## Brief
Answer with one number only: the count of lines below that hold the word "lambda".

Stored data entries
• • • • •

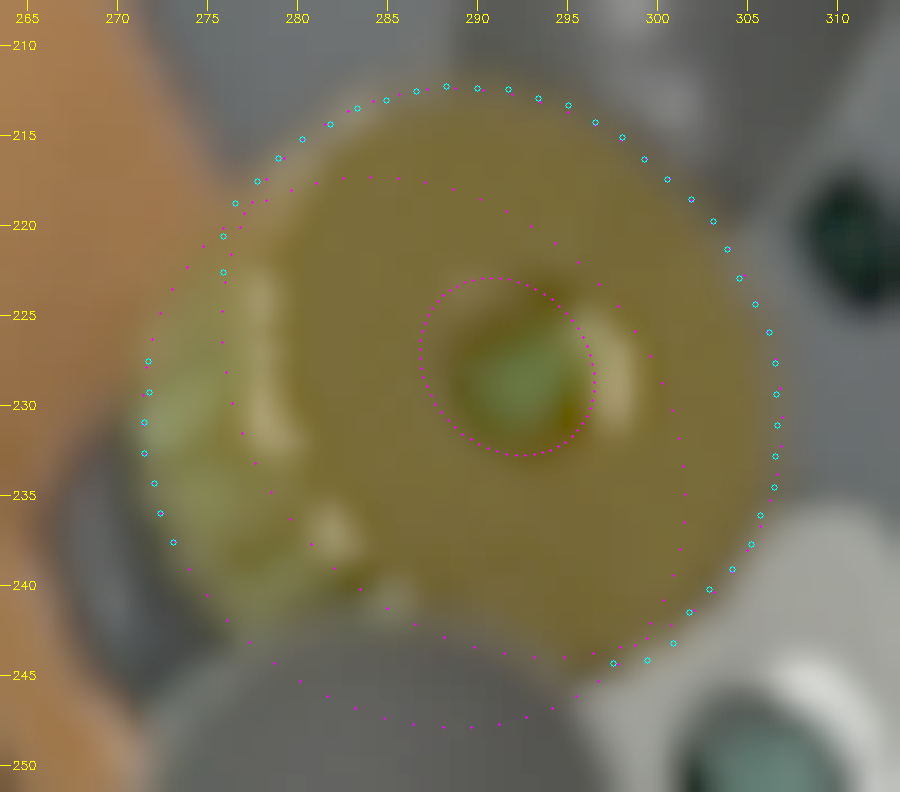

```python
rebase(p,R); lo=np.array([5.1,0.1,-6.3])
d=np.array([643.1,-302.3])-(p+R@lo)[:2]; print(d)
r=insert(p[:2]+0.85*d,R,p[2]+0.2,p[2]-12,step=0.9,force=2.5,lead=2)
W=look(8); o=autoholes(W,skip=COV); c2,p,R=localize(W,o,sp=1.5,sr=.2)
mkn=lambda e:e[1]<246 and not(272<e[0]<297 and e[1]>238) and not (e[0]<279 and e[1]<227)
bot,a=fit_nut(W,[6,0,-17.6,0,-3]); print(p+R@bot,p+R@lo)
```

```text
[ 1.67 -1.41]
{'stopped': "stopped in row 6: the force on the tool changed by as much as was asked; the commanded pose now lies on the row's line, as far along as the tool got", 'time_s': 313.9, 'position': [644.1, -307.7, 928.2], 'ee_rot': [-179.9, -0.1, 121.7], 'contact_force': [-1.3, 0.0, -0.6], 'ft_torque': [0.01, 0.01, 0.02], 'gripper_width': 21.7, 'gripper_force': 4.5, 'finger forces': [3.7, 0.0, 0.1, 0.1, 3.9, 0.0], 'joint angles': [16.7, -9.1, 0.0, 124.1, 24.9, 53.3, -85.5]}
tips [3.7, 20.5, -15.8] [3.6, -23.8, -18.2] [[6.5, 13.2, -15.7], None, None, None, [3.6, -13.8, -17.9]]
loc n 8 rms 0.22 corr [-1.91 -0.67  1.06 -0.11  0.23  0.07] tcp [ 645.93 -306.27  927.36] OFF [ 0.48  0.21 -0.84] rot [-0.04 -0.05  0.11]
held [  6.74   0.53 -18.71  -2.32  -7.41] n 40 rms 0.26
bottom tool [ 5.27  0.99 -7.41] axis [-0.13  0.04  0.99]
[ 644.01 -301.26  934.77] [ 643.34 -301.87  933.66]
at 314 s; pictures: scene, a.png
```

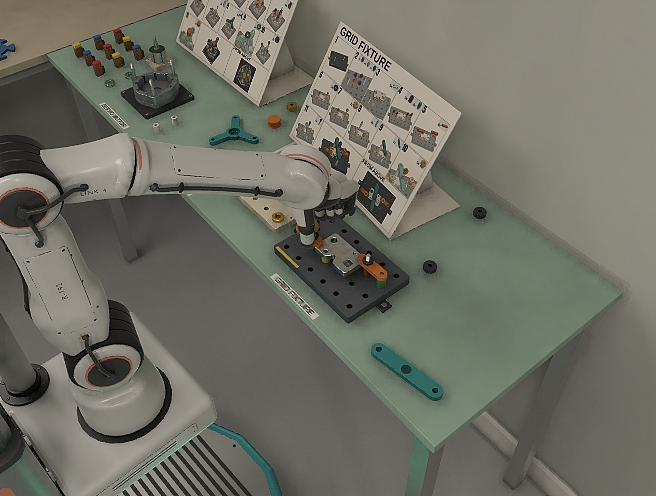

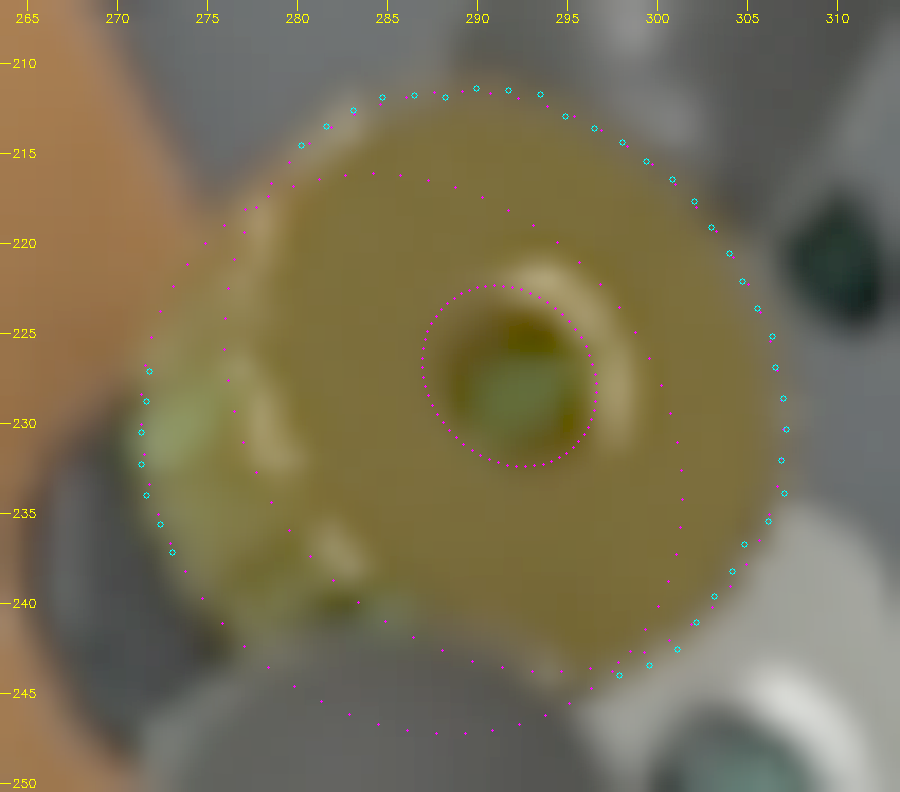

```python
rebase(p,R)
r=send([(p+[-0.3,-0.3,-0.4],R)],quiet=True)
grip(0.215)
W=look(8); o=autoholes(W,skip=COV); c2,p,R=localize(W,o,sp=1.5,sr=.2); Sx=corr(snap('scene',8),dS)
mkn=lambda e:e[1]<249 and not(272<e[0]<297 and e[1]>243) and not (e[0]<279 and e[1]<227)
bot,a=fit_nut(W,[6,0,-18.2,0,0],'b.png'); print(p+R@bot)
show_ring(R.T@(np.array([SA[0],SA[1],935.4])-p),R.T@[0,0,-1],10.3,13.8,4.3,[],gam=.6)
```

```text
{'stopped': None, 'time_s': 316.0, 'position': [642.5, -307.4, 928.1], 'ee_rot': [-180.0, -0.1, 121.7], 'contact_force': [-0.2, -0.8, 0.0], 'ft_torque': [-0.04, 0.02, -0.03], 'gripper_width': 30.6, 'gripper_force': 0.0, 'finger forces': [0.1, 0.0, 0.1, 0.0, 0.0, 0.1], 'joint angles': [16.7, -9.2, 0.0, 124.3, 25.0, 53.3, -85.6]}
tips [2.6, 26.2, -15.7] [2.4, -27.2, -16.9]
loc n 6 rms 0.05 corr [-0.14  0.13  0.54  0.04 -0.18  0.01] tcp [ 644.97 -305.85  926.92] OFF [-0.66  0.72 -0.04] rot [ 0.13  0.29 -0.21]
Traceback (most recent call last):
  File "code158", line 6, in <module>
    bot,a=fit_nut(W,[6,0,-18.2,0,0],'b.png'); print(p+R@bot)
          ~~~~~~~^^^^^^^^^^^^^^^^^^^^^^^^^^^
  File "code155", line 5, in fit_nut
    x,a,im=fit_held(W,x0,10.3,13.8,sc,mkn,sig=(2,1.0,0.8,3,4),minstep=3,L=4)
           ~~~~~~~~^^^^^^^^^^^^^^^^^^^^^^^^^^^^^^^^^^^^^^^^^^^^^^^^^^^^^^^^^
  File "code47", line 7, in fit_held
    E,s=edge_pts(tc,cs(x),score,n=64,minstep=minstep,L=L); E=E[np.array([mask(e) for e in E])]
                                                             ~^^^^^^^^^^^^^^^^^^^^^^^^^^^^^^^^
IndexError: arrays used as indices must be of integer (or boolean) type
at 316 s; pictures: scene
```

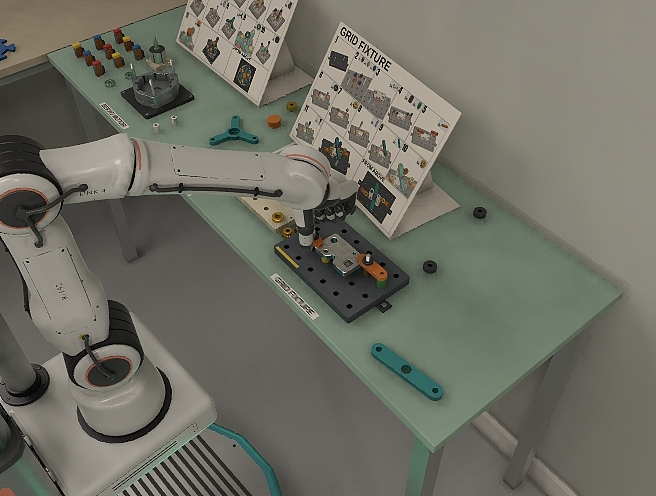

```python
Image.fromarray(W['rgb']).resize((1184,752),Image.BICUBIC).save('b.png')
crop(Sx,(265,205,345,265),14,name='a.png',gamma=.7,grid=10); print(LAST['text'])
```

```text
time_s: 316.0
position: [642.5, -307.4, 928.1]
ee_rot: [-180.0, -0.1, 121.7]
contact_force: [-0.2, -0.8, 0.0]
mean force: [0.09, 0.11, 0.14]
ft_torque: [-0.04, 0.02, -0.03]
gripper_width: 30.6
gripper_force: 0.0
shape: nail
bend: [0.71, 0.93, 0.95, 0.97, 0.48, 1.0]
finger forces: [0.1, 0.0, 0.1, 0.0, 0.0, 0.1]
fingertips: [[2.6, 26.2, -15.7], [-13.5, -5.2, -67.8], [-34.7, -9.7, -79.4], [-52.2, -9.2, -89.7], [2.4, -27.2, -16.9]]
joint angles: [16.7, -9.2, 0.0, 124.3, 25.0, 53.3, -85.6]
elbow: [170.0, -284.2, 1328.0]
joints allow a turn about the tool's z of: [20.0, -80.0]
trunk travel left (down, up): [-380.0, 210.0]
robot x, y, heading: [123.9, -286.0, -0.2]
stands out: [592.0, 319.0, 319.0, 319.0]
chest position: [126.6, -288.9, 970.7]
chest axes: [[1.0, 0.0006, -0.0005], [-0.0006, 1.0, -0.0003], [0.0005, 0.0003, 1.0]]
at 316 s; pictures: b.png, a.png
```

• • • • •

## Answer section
2